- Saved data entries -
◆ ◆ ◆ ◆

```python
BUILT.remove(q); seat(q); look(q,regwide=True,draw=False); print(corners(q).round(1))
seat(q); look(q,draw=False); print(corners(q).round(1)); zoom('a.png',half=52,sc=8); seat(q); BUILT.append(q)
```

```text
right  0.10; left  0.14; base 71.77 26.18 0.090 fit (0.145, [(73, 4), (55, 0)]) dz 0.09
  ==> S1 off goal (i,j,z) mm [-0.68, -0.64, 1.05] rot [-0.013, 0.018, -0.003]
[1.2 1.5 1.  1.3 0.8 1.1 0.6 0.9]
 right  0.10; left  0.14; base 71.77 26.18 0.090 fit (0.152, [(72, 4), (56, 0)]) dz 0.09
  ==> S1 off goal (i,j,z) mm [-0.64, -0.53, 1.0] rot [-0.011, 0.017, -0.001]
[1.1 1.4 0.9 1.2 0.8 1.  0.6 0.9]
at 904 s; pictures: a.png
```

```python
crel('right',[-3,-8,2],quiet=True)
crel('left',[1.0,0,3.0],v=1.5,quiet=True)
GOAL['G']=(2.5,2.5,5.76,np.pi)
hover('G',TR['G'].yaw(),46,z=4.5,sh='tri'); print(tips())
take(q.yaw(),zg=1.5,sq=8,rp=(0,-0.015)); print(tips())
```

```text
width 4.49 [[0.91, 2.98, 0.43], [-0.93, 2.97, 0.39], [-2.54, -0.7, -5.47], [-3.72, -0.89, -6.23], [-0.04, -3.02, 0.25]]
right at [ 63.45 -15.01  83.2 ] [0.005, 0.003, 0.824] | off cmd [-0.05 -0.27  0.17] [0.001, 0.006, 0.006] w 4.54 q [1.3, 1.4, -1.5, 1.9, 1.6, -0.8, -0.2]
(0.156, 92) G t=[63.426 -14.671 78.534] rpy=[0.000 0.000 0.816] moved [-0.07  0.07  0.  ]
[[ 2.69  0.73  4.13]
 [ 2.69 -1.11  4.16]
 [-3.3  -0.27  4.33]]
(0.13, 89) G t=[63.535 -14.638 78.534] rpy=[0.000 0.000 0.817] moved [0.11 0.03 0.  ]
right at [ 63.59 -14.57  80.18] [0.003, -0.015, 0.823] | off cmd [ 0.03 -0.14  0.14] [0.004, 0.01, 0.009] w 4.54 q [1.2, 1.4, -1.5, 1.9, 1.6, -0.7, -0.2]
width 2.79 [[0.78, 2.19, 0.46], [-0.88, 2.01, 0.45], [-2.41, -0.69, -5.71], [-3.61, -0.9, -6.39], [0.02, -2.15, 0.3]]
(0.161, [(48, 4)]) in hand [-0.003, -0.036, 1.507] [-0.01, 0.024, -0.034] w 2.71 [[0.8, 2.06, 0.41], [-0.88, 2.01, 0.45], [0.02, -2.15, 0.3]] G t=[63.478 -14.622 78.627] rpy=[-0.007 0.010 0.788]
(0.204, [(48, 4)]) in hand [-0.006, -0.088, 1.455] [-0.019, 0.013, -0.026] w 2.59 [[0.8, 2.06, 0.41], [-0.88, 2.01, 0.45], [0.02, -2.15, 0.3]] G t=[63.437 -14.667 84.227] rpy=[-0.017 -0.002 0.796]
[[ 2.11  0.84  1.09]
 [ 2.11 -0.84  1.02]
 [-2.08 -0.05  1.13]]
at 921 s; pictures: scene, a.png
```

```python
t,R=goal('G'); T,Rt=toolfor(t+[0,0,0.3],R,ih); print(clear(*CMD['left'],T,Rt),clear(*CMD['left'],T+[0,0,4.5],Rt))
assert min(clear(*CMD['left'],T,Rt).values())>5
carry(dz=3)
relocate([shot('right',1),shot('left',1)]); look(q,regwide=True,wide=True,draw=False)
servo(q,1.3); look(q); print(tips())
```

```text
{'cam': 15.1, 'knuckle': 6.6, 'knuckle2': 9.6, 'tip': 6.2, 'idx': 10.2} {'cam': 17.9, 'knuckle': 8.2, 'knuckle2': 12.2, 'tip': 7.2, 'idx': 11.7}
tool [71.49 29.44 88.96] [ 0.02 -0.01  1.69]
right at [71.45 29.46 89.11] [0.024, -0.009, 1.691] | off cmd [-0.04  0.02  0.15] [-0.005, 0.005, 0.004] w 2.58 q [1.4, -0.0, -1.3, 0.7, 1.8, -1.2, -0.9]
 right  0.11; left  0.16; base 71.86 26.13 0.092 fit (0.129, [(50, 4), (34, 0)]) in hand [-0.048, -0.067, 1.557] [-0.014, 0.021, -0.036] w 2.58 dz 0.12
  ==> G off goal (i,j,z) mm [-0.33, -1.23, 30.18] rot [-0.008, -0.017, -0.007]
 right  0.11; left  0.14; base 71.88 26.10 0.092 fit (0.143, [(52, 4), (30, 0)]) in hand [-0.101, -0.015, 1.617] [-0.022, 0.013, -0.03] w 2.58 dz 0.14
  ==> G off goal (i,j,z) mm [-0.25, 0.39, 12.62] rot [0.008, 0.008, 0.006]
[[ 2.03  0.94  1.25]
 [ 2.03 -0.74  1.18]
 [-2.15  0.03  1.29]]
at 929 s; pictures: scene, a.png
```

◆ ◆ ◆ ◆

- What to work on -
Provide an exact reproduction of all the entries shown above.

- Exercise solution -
```python
BUILT.remove(q); seat(q); look(q,regwide=True,draw=False); print(corners(q).round(1))
seat(q); look(q,draw=False); print(corners(q).round(1)); zoom('a.png',half=52,sc=8); seat(q); BUILT.append(q)
```

```text
right  0.10; left  0.14; base 71.77 26.18 0.090 fit (0.145, [(73, 4), (55, 0)]) dz 0.09
  ==> S1 off goal (i,j,z) mm [-0.68, -0.64, 1.05] rot [-0.013, 0.018, -0.003]
[1.2 1.5 1.  1.3 0.8 1.1 0.6 0.9]
 right  0.10; left  0.14; base 71.77 26.18 0.090 fit (0.152, [(72, 4), (56, 0)]) dz 0.09
  ==> S1 off goal (i,j,z) mm [-0.64, -0.53, 1.0] rot [-0.011, 0.017, -0.001]
[1.1 1.4 0.9 1.2 0.8 1.  0.6 0.9]
at 904 s; pictures: a.png
```

```python
crel('right',[-3,-8,2],quiet=True)
crel('left',[1.0,0,3.0],v=1.5,quiet=True)
GOAL['G']=(2.5,2.5,5.76,np.pi)
hover('G',TR['G'].yaw(),46,z=4.5,sh='tri'); print(tips())
take(q.yaw(),zg=1.5,sq=8,rp=(0,-0.015)); print(tips())
```

```text
width 4.49 [[0.91, 2.98, 0.43], [-0.93, 2.97, 0.39], [-2.54, -0.7, -5.47], [-3.72, -0.89, -6.23], [-0.04, -3.02, 0.25]]
right at [ 63.45 -15.01  83.2 ] [0.005, 0.003, 0.824] | off cmd [-0.05 -0.27  0.17] [0.001, 0.006, 0.006] w 4.54 q [1.3, 1.4, -1.5, 1.9, 1.6, -0.8, -0.2]
(0.156, 92) G t=[63.426 -14.671 78.534] rpy=[0.000 0.000 0.816] moved [-0.07  0.07  0.  ]
[[ 2.69  0.73  4.13]
 [ 2.69 -1.11  4.16]
 [-3.3  -0.27  4.33]]
(0.13, 89) G t=[63.535 -14.638 78.534] rpy=[0.000 0.000 0.817] moved [0.11 0.03 0.  ]
right at [ 63.59 -14.57  80.18] [0.003, -0.015, 0.823] | off cmd [ 0.03 -0.14  0.14] [0.004, 0.01, 0.009] w 4.54 q [1.2, 1.4, -1.5, 1.9, 1.6, -0.7, -0.2]
width 2.79 [[0.78, 2.19, 0.46], [-0.88, 2.01, 0.45], [-2.41, -0.69, -5.71], [-3.61, -0.9, -6.39], [0.02, -2.15, 0.3]]
(0.161, [(48, 4)]) in hand [-0.003, -0.036, 1.507] [-0.01, 0.024, -0.034] w 2.71 [[0.8, 2.06, 0.41], [-0.88, 2.01, 0.45], [0.02, -2.15, 0.3]] G t=[63.478 -14.622 78.627] rpy=[-0.007 0.010 0.788]
(0.204, [(48, 4)]) in hand [-0.006, -0.088, 1.455] [-0.019, 0.013, -0.026] w 2.59 [[0.8, 2.06, 0.41], [-0.88, 2.01, 0.45], [0.02, -2.15, 0.3]] G t=[63.437 -14.667 84.227] rpy=[-0.017 -0.002 0.796]
[[ 2.11  0.84  1.09]
 [ 2.11 -0.84  1.02]
 [-2.08 -0.05  1.13]]
at 921 s; pictures: scene, a.png
```

```python
t,R=goal('G'); T,Rt=toolfor(t+[0,0,0.3],R,ih); print(clear(*CMD['left'],T,Rt),clear(*CMD['left'],T+[0,0,4.5],Rt))
assert min(clear(*CMD['left'],T,Rt).values())>5
carry(dz=3)
relocate([shot('right',1),shot('left',1)]); look(q,regwide=True,wide=True,draw=False)
servo(q,1.3); look(q); print(tips())
```

```text
{'cam': 15.1, 'knuckle': 6.6, 'knuckle2': 9.6, 'tip': 6.2, 'idx': 10.2} {'cam': 17.9, 'knuckle': 8.2, 'knuckle2': 12.2, 'tip': 7.2, 'idx': 11.7}
tool [71.49 29.44 88.96] [ 0.02 -0.01  1.69]
right at [71.45 29.46 89.11] [0.024, -0.009, 1.691] | off cmd [-0.04  0.02  0.15] [-0.005, 0.005, 0.004] w 2.58 q [1.4, -0.0, -1.3, 0.7, 1.8, -1.2, -0.9]
 right  0.11; left  0.16; base 71.86 26.13 0.092 fit (0.129, [(50, 4), (34, 0)]) in hand [-0.048, -0.067, 1.557] [-0.014, 0.021, -0.036] w 2.58 dz 0.12
  ==> G off goal (i,j,z) mm [-0.33, -1.23, 30.18] rot [-0.008, -0.017, -0.007]
 right  0.11; left  0.14; base 71.88 26.10 0.092 fit (0.143, [(52, 4), (30, 0)]) in hand [-0.101, -0.015, 1.617] [-0.022, 0.013, -0.03] w 2.58 dz 0.14
  ==> G off goal (i,j,z) mm [-0.25, 0.39, 12.62] rot [0.008, 0.008, 0.006]
[[ 2.03  0.94  1.25]
 [ 2.03 -0.74  1.18]
 [-2.15  0.03  1.29]]
at 929 s; pictures: scene, a.png
```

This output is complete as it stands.